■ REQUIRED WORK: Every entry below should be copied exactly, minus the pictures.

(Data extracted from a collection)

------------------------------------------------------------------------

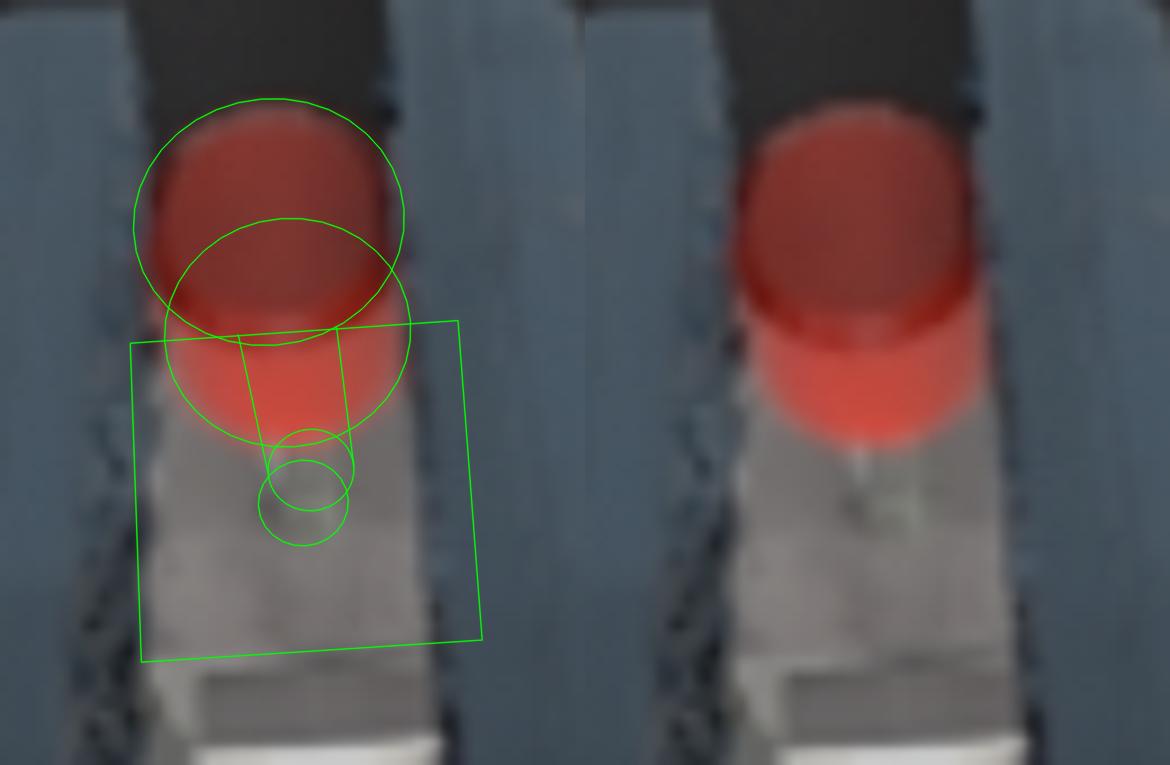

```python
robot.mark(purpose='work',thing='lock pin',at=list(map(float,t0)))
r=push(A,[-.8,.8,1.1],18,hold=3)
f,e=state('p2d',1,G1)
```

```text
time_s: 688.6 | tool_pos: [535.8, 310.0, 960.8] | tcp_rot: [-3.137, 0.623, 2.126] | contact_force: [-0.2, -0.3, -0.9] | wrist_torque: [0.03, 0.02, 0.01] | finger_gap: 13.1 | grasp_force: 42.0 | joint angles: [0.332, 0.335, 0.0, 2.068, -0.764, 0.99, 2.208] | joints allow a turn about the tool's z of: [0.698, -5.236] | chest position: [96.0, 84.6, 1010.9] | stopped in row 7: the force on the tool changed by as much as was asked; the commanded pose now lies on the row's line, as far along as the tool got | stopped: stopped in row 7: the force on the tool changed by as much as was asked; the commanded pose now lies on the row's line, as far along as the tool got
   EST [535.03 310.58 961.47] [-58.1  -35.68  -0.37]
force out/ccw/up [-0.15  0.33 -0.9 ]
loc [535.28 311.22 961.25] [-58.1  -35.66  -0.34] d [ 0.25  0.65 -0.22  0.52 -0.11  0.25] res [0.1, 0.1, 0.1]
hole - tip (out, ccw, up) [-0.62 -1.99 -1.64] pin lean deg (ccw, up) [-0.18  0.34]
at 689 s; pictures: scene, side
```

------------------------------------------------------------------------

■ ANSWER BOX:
```python
robot.mark(purpose='work',thing='lock pin',at=list(map(float,t0)))
r=push(A,[-.8,.8,1.1],18,hold=3)
f,e=state('p2d',1,G1)
```

```text
time_s: 688.6 | tool_pos: [535.8, 310.0, 960.8] | tcp_rot: [-3.137, 0.623, 2.126] | contact_force: [-0.2, -0.3, -0.9] | wrist_torque: [0.03, 0.02, 0.01] | finger_gap: 13.1 | grasp_force: 42.0 | joint angles: [0.332, 0.335, 0.0, 2.068, -0.764, 0.99, 2.208] | joints allow a turn about the tool's z of: [0.698, -5.236] | chest position: [96.0, 84.6, 1010.9] | stopped in row 7: the force on the tool changed by as much as was asked; the commanded pose now lies on the row's line, as far along as the tool got | stopped: stopped in row 7: the force on the tool changed by as much as was asked; the commanded pose now lies on the row's line, as far along as the tool got
   EST [535.03 310.58 961.47] [-58.1  -35.68  -0.37]
force out/ccw/up [-0.15  0.33 -0.9 ]
loc [535.28 311.22 961.25] [-58.1  -35.66  -0.34] d [ 0.25  0.65 -0.22  0.52 -0.11  0.25] res [0.1, 0.1, 0.1]
hole - tip (out, ccw, up) [-0.62 -1.99 -1.64] pin lean deg (ccw, up) [-0.18  0.34]
at 689 s; pictures: scene, side
```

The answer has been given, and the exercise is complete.